5. Prediction using Model Endpoint

def predict_custom_trained_model(
    project: str,
    endpoint_id: str,
    location: str,
    instances: list
):
    
    # Get the endpoint
    endpoint = aiplatform.Endpoint(
        endpoint_name=f"projects/{project}/locations/{location}/endpoints/{endpoint_id}"
    )
    
    try:
        prediction = endpoint.predict(instances=instances)
        return prediction.predictions
        
    except Exception as e:
        print(f"Error during prediction: {str(e)}")
        raise

# Make prediction
try:
    prediction = predict_custom_trained_model(
        project="your-project-id",
        endpoint_id="your-model-endpoint",
        location="asia-south1",
        instances=[[0, 172.0, 89.0]]  # [gender, height, weight] as a list
    )
    
    print("\nPredicted BMI:", prediction)
    
except Exception as e:
    print(f"Failed to get prediction: {str(e)}")

Voila! You have successfully built an ML pipeline on Vertex AI!

6. API Wrapper on Model Endpoint (Optional)

This section is optional.
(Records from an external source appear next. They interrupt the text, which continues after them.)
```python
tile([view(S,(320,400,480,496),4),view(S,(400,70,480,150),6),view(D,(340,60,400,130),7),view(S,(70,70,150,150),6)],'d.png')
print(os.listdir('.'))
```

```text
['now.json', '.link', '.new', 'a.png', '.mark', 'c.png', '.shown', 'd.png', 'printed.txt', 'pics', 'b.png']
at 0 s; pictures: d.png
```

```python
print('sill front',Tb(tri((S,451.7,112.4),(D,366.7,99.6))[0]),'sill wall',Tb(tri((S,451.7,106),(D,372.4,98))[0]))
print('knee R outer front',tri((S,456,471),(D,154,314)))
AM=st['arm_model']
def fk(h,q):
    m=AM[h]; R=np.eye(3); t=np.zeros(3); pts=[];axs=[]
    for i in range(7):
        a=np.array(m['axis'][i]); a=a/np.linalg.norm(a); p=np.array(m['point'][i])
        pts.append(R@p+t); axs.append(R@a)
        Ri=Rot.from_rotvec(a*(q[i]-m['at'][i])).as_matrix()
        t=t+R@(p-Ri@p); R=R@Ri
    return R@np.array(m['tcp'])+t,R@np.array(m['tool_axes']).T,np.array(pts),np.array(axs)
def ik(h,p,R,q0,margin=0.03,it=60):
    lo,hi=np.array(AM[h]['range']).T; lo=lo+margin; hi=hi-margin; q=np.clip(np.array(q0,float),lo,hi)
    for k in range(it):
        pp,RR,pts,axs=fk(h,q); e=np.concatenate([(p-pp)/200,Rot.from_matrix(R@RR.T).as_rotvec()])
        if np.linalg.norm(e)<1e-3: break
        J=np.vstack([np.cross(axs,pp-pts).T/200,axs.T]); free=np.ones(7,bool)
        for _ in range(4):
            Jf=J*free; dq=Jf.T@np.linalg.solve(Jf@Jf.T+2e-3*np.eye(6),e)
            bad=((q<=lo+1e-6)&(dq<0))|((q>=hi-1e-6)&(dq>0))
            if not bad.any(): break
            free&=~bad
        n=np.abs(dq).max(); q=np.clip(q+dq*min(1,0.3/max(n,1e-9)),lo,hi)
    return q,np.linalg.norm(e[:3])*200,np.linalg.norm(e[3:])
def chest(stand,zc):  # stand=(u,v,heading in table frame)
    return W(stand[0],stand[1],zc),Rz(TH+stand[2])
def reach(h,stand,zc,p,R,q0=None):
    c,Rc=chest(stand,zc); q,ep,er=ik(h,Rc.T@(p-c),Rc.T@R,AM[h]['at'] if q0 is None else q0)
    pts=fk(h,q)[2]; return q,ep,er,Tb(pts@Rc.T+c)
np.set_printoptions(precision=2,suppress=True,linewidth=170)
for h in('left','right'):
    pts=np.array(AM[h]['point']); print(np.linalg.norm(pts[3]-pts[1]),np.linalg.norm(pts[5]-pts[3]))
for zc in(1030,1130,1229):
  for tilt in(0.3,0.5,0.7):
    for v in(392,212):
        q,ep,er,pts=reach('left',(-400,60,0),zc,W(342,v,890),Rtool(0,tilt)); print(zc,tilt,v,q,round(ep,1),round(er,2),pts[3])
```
You can access your model via the endpoint, but if you want to access it outside your instance, you can create a API wrapper around it.

from fastapi import FastAPI, HTTPException
from pydantic import BaseModel
from typing import List, Optional
import uvicorn

app = FastAPI(title="BMI Prediction API")

# Define request model
class BMIPredictionRequest(BaseModel):
    gender: int
    height: float
    weight: float

# Define response model
class BMIPredictionResponse(BaseModel):
    bmi: float
    prediction_id: Optional[str] = None

# Initialize Vertex AI endpoint configuration
ENDPOINT_CONFIG = {
    "project": "your-project-id",
    "endpoint_id": "your-model-endpoint",
    "location": "asia-south1"
}

def get_prediction(instances: List[List]):
    """Helper function to get prediction from Vertex AI endpoint"""
    try:
        endpoint = aiplatform.Endpoint(
            endpoint_name=f"projects/{ENDPOINT_CONFIG['project']}/locations/{ENDPOINT_CONFIG['location']}/endpoints/{ENDPOINT_CONFIG['endpoint_id']}"
        )
        prediction = endpoint.predict(instances=instances)
        return prediction.predictions[0], prediction.deployed_model_id
    except Exception as e:
        raise HTTPException(status_code=500, detail=f"Prediction failed: {str(e)}")

@app.on_event("startup")
def startup():
    """Initialize Vertex AI on startup"""
    aiplatform.init(
        project=ENDPOINT_CONFIG["project"],
        location=ENDPOINT_CONFIG["location"]
    )

@app.post("/predict", response_model=BMIPredictionResponse)
async def predict_bmi(request: BMIPredictionRequest):
    """
    Predict BMI based on gender, height, and weight
    
    - gender: 0 for female, 1 for male
    - height: height in centimeters
    - weight: weight in kilograms
    """
    try:
        # Format instances for prediction
        instances = [[
            request.gender,
            request.height,
            request.weight
        ]]
        
        # Get prediction
        prediction, model_id = get_prediction(instances)
        
        return BMIPredictionResponse(
            bmi=float(prediction),
            prediction_id=model_id
        )
        
    except Exception as e:
        raise HTTPException(status_code=500, detail=str(e))

@app.get("/health")
async def health_check():
    """Health check endpoint"""
    return {"status": "healthy"}

if __name__ == "__main__":
    uvicorn.run(app, host="0.0.0.0", port=8082)
python app.py

In Terminal, run the following command to run the API:

python app.py

7. Prediction using Wrapper API

import requests

url = "http://localhost:8082/predict"
data = {
    "gender": 0,
    "height": 172.0,
    "weight": 89.0
}

response = requests.post(url, json=data)
print(response.json())

Conclusion

Vertex AI simplifies the ML lifecycle by providing end-to-end solutions for feature engineering, model training, deployment, and serving. With its unified AI tools, businesses can reduce time-to-market for ML applications while ensuring scalability and reliability.